Meski Tak 'Romantis' Bangladesh Mau Impor 100.000 Ton Beras dari Myanmar

Achmad Dwi Afriyadi - detikFinance
Minggu, 24 Jan 2021 23:00 WIB
Impor Beras
Foto: Tim Infografis, Andhika Akbarayansyah
Jakarta -

Bangladesh akan membeli 100.000 ton beras dari Myanmar. Hal tersebut mengesampingkan hubungan kedua negara yang retak akibat krisis pengungsi Rohingya.

Sebagaimana dilaporkan Reuters, Minggu (24/12020), harga beras yang tinggi telah menimbulkan masalah bagi pemerintah Bangladesh. Pemerintah Bangladesh tengah berupaya meningkatkan cadangannya karena dampak banjir yang terjadi pada tahun lalu dan mengerek harga beras ke harga tertinggi.

Bangladesh yang mayoritas muslim dan Myanmar yang mayoritas Budha telah berselisih, di mana lebih 1 juta pengungsi Rohingya di kamp-kamp di Bangladesh selatan. Sebagian dari mereka telah melarikan diri dari Myanmar pada tahun 2017 dari tindakan keras pimpinan militer menurut para penyidik PBB. Meski, pernyataan itu sudah dibantah Myanmar.

Bangladesh akan mengimpor beras dalam kesepakatan antar pemerintah dengan harga S$ 485 per ton. Biaya tersebut termasuk biaya, asuransi dan pengiriman.

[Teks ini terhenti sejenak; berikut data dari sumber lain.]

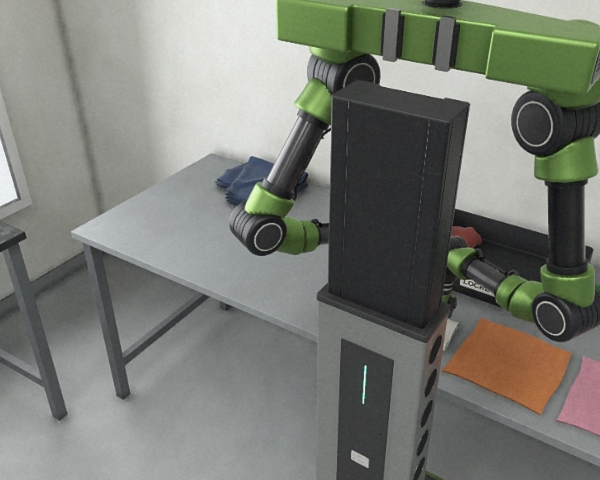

"Prioritas utama kami adalah menurunkan harga beras," kata Mosammat Nazmanara Khanum, sekretaris di kementerian pangan negara tersebut.

Dia menambahkan, pemerintah dapat membeli sebanyak 10 juta ton beras dari swasta. Sementara, pengusaha diizinkan membeli 10 juta ton lagi dalam setahun hingga Juni.

Lebih lanjut, kesepakatan itu akan segera ditandatangani dan beras akan dikirim pada April secara bertahap. Bangladesh juga membeli 150.000 ton beras dari perusahaan milik negara India NAFED dalam kesepakatan antar pemerintah. Negara tersebut telah mengeluarkan serangkaian tender untuk membeli biji-bijian.

"Kami dapat membeli lebih banyak beras dari India dalam kesepakatan antar negara," kata Khanum.

Ia melanjutkan, kementerian pangan sedang mengadakan pembicaraan dengan beberapa badan negara India lainnya. Untuk diketahui, Bangladesh merupakan produsen beras terbesar ketiga di dunia dengan produksi 35 juta ton per tahun di mana beras itu untuk memenuhi kebutuhan dalam negeri. Bangladesh juga membutuhkan impor untuk menghadapi banjir dan kekeringan.



Simak Video "Pendemo di Myanmar Kocar-kacir 'Diserbu' Gas Air Mata"
[Gambas:Video 20detik]
(acd/dna)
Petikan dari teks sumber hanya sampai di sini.